06 Peter Sarsgaard (actor)
He finally wore down their resistance. That Shattered Glass (2003) snub still stings years later. He works a lot and even if we're starting to want him to truly surprise us again (we fear he's going to become a Ben Kingsley i.e. a great actor who shamelessly phones it in for too many paychecks) we like him. Who will he vote for? Besides Maggie & Jake.

05 Adam Shankman (director)
He's had experience in producing, acting and directing and was a key player in this last Oscar ceremony. We don't mean this in a judgmental way but he strikes us as the type that will vote for his friends. But he seems to have so many of them that won't he have to snub most of them each time he votes? Does having a million friends, mean voting for your friends doesn't really compromise your ballot? Now, Academy members can only nominate in the category of the branch they're invited to join (as well as Best Picture... then they can vote for the winners in most other categories when the final ballots go out). So this means that he'll be able to have his say at who did the best directing job each year. We love Hairspray and we don't begrudge him Academy membership -- he's a serious power player -- but as a director? Wouldn't he be a better fit for the producer's branch?

04 Zoë Saldana (actor)
This All American beauty (of Dominican/Puerto Rican descent) was probably invited due to those back-to-back blockbusters (Avatar, Star Trek) but if you stop to consider that she's acted opposite everything from green screens (Avatar and the like) to wood (Britney Spears, Crossroads) and on to A grade thespians like Johnny Depp and Sigourney Weaver she probably knows a thing or two about the acting process in all its iterations. And having recently singled out Tang Wei in Lust, Caution as one of her favorite performances, we know the girl is discerning and willing to look beyond Hollywood for "best". AMPAS could use more of that. We would love to see her nomination ballot in all four acting categories this coming January.

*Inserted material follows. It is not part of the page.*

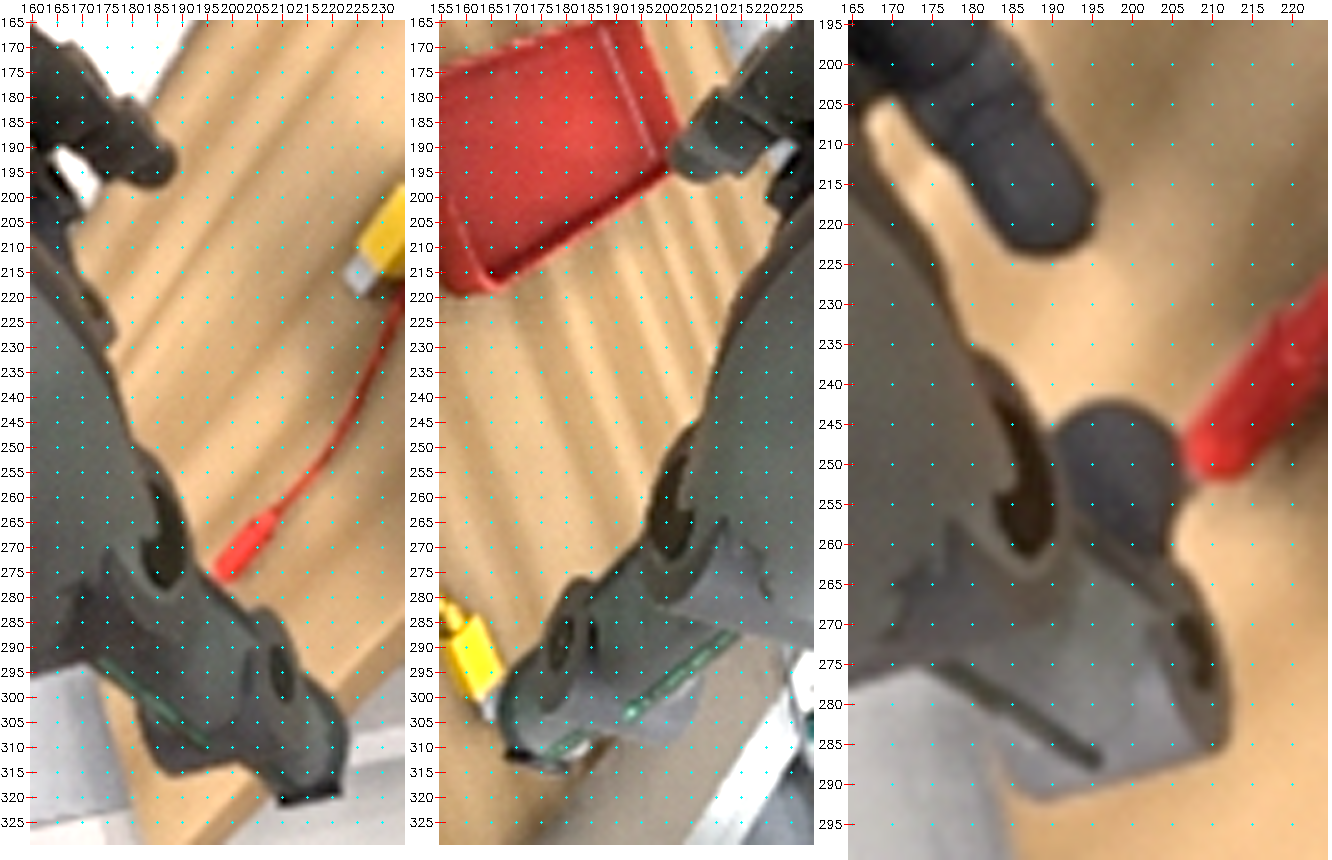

03 Jacques Audiard (director)
This French auteur's last three features Read My Lips, The Beat That My Heart Skipped and A Prophet have all crackled with intelligence, electricity, fine acting and interesting choices. Now being great at something is not the same thing as being great at judging it... but it surely can't hurt. We're always curious about AMPAS's foreign outreach. How many of them say yes to membership and when they do, how international are their ballots compared to, say, Ron Howard's... or Adam Shankman's for that matter?


02 Vera Farmiga (actor)
Her breakthrough, critically speaking, came when she won the LAFCA Best Actress prize for Down to the Bone (2004). Incidentally that film was directed by Debra Granik, who's currently helping Jennifer Lawrence break through with Winter's Bone (2010). Will more actresses line up to work with Granik? That'd be a smart move. It took the Academy another five years to notice Farmiga. Given her frequently fine rapport with male co-stars, we're actually more curious about how she'll vote for the male acting categories than her own. We know she loves Michael Fassbender so... points for that. But the real reason she's ranked so high is those crazy eyes. What do they see? We like to theorize that people with crazy eyes are actually crazy. And crazy is way better than same ol' same ol' when it comes to awards balloting.

01 Mo'Nique (Actor)
Admit it, she'd top your list too. On account of what the hell would that ballot look like? Her already legendary performance in Precious showed previously hidden depths so maybe she'll be able to see it in others, too? In addition to her being an atypical Oscar winner (they don't usually go for female comics) we're intrigued by whether or not she'll take the process seriously given that when last year's race first began she seemed famously disinterested. Will that initial skepticism make her one of those types that just votes for her friends, or doesn't vote at all or even refuses membership? Or will she just crack herself up like she does onstage while she scribbles down outlandish performances? Or did the Oscar journey, which culminated in that beautiful shout out to Hattie McDaniel's history-making win for Gone With the Wind (1939), convert her to the importance of the legacy of Hollywood's High Holy Night?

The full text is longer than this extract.